White Guard: Modern Followers of KKK in Anthony Karen’s Project
Photographer from New York. Was a marine and has worked in the industry of personal protective equipment for many years. Became interested in photography in Haiti, where he captured voodoo rituals. Works on several large documentary projects on skinheads, baptists, and the KKK. The latter resulted in two books and exhibitions in Bulgaria and Italy, and was also shown during a night screening at the Visa pour l'Image festival in Perpignan. Worked for NPR radio, Life, Time, Mother Jones, The Washington Post, and Slate. Received two MIN Editorial Awards in 2011. Received a George A. Robinson IV Foundation grant the same year and won Cliff Edom’s New America Award for The Best Photojournalist.
— I have a keen interest in religious ideology and marginalized subject matter. In my opinion, these types of stories are often documented in a superficial and sensationalist manner, they also can be the most challenging.
I knew that the Klan had been photographed many times before, including by well-known photojournalists, but I felt the majority of images hinged on sensationalism and focused primarily on the obvious — the robes and the cross lighting ceremony. It became my objective to capture the most interesting and basic element, one that would be the most challenging and difficult for other photographers to follow — an intimate look into these various white separatist organizations. Not to mention, I was honestly curious to see things for myself.
A general constitutional of qualifications for Klan membership is as follows: “Applicant must be a white person of non-Jewish ancestry, a non-user of drugs with no misdemeanor or felony convictions and must … be of sound mind, good character, free of any homosexual activities, have a commendable reputation and a respectable vocation, be a believer in the tenants (sic) of the Christian religion, and one whose allegiance, loyalty and devotion to the the Ku Klux Klan in all things is unquestionable.”
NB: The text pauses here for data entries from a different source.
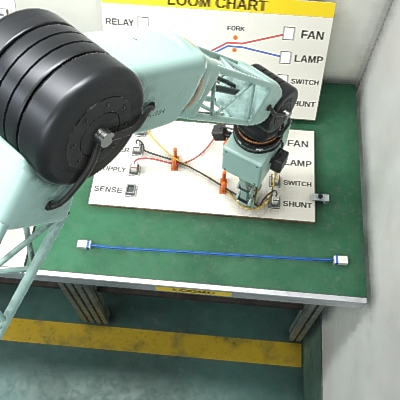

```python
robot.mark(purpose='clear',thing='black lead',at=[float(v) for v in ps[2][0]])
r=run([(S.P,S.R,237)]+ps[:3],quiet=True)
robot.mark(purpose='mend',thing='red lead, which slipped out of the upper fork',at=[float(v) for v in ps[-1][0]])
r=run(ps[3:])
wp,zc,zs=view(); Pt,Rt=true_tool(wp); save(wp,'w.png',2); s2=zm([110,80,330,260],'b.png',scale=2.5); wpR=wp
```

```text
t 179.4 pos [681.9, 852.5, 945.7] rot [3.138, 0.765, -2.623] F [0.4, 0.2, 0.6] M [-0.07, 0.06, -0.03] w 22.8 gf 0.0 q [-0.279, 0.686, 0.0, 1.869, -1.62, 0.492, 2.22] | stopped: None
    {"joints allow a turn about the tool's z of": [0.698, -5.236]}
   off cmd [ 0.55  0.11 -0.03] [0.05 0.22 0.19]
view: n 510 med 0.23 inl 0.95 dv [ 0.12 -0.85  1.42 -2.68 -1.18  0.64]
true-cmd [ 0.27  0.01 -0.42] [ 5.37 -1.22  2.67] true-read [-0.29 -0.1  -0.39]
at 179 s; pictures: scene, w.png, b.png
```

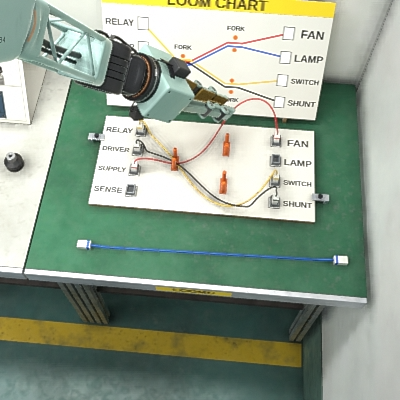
If a candidate meets those requirements, he/she would submit an application, followed by a background investigation, probationary period and lastly the “Naturalization” ritual. At the completion of the Naturalization, the probate swears an oath to the Klan and is knighted.
It’s not bunch of “rednecks” walking around in Klan robes all day talking about lynching black people. Aside from an individual wearing a racially themed shirt or having a visible tattoo(s), you’d never know someone was in the Klan unless they decided to share that with you. Granted, you may come across the typical stereotype, but it’s not as common as people imagine.
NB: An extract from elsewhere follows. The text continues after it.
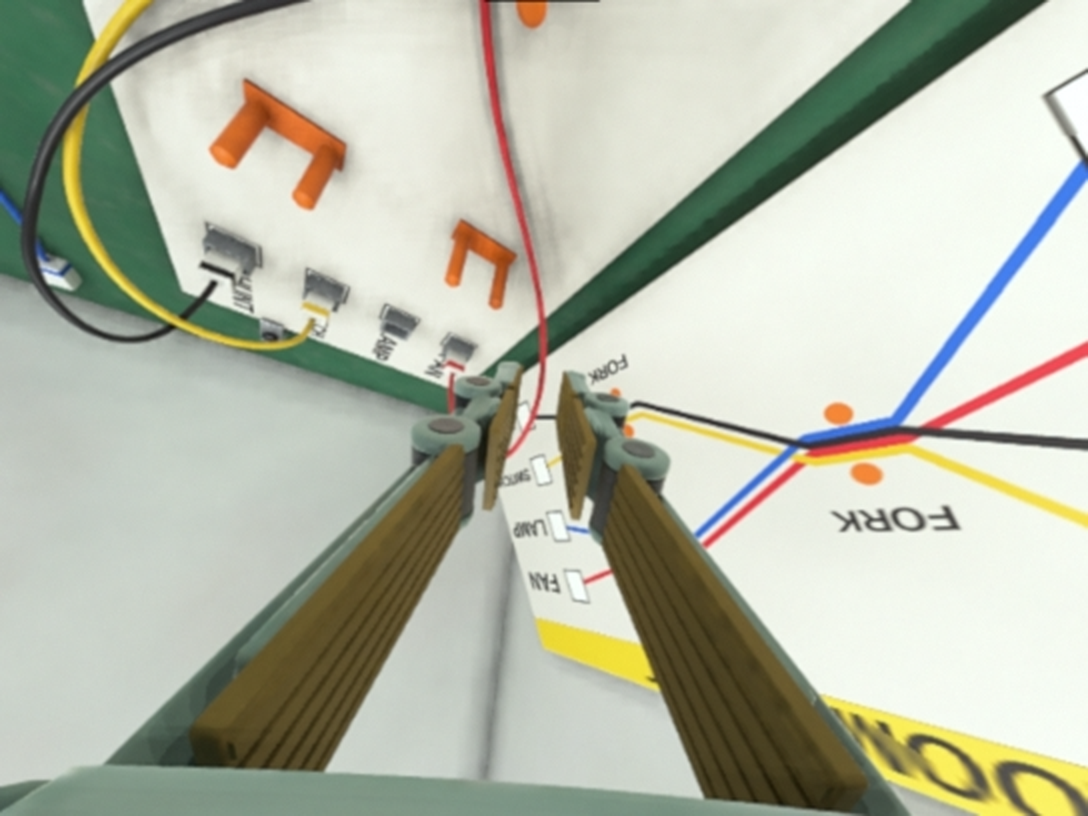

Most Klan gatherings are nothing more than a large cookout (including the obvious racist overtones) with the culmination being the cross lighting ceremony. According to Klan ideology, the meaning of the cross lighting is to “signify the light of Christ” and to “bring light to a world in darkness” (misinformation).
The Klan holds the cross lighting in great reverence and claim that the hate motivated cross lightings in the past were the result of rogue members or offshoot Klan groups in an effort to intimidate and terrorize — the Silver Dollar Group and Cottonmouth Moccasin Gang were two such offshoots and were responsible for many violent crimes during the Civil Rights Era.
It’s difficult to say for certain how many members the Klan has. The Alabama-based SPLC (Southern Poverty Law Center) estimates that the Klan has about 190 chapters nationally with no more than 6,000 members total, which would be a mere shadow of its estimated 2 million to 5 million members in the 1920s.
In regards to the Klan and “community” — The Ku Klux Klan officially disbanded in 1944 when the federal government demanded payment of more than $600,000 in back taxes. As a result, the name “Ku Klux Klan” became public domain. The organization lost all claim to the original copyrights… this was the last time the Klan was unified as an organization. Shortly following, new independent groups began to appear throughout the country. Even today, some groups may have as few as 3 members; others may be in the hundreds across multiple states to being completely off the grid.
Whenever you’re granted access into a person’s intimate space, you’re establishing a relationship of sorts. Yes, I have made friends over the years. That doesn’t suggest I’ve become complacent with my situation to the point of exploitation, nor does it mean I’m selectively disregarding certain moments to depict something that is not. I do admit I try to offer a balanced perspective as to my experiences within marginalized originations, such as the Ku Klux Klan for example, but to consciously distance myself will in effect (or could) create biases.
Understandably, some were guarded and wanted nothing to do with me at first. As a photographer, you can’t expect people to give of themselves unless you are open yourself. Once your subject feels that you respect them as a person, they tend to forget about the camera altogether and the intimacy will occur naturally. It’s important to document people after this point, opposed to when they’re on guard… otherwise your images (and experience) will only scratch the surface.
My first documentation of the Ku Klux Klan was in 2005. I attended various gatherings, ceremonies, demonstrations and visited individuals in their homes over an 11-year span. Many of my projects don’t necessarily have a definitive ‘end’ per se, so if I’m able to document more of a particular story I will try my best to keep things current… the Klan is one such project.